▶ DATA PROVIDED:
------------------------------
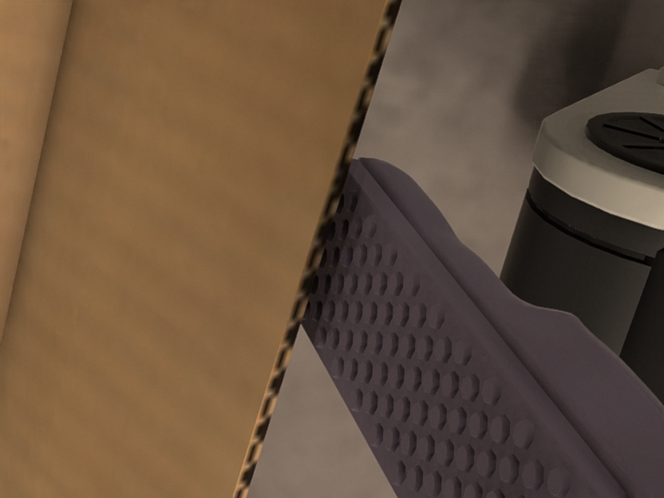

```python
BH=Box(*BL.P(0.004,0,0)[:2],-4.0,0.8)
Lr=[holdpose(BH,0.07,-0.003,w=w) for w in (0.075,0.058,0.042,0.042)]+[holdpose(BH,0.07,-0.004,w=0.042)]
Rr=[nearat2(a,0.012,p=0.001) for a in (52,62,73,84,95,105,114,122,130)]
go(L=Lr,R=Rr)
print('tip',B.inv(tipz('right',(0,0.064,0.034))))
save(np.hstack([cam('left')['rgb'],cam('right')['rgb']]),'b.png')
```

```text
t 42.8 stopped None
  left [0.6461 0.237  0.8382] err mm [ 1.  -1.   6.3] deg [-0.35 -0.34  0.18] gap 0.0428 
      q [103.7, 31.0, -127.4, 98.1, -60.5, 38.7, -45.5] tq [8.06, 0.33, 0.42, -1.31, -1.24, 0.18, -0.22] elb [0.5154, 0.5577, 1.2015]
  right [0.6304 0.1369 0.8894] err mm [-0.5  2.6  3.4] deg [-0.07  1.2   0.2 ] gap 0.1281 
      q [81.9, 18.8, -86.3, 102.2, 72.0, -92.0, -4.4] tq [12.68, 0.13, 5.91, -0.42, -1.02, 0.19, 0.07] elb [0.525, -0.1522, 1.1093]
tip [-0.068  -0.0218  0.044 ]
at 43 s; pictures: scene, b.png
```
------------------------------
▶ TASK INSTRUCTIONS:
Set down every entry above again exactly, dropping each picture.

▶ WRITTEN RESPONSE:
```python
BH=Box(*BL.P(0.004,0,0)[:2],-4.0,0.8)
Lr=[holdpose(BH,0.07,-0.003,w=w) for w in (0.075,0.058,0.042,0.042)]+[holdpose(BH,0.07,-0.004,w=0.042)]
Rr=[nearat2(a,0.012,p=0.001) for a in (52,62,73,84,95,105,114,122,130)]
go(L=Lr,R=Rr)
print('tip',B.inv(tipz('right',(0,0.064,0.034))))
save(np.hstack([cam('left')['rgb'],cam('right')['rgb']]),'b.png')
```

```text
t 42.8 stopped None
  left [0.6461 0.237  0.8382] err mm [ 1.  -1.   6.3] deg [-0.35 -0.34  0.18] gap 0.0428 
      q [103.7, 31.0, -127.4, 98.1, -60.5, 38.7, -45.5] tq [8.06, 0.33, 0.42, -1.31, -1.24, 0.18, -0.22] elb [0.5154, 0.5577, 1.2015]
  right [0.6304 0.1369 0.8894] err mm [-0.5  2.6  3.4] deg [-0.07  1.2   0.2 ] gap 0.1281 
      q [81.9, 18.8, -86.3, 102.2, 72.0, -92.0, -4.4] tq [12.68, 0.13, 5.91, -0.42, -1.02, 0.19, 0.07] elb [0.525, -0.1522, 1.1093]
tip [-0.068  -0.0218  0.044 ]
at 43 s; pictures: scene, b.png
```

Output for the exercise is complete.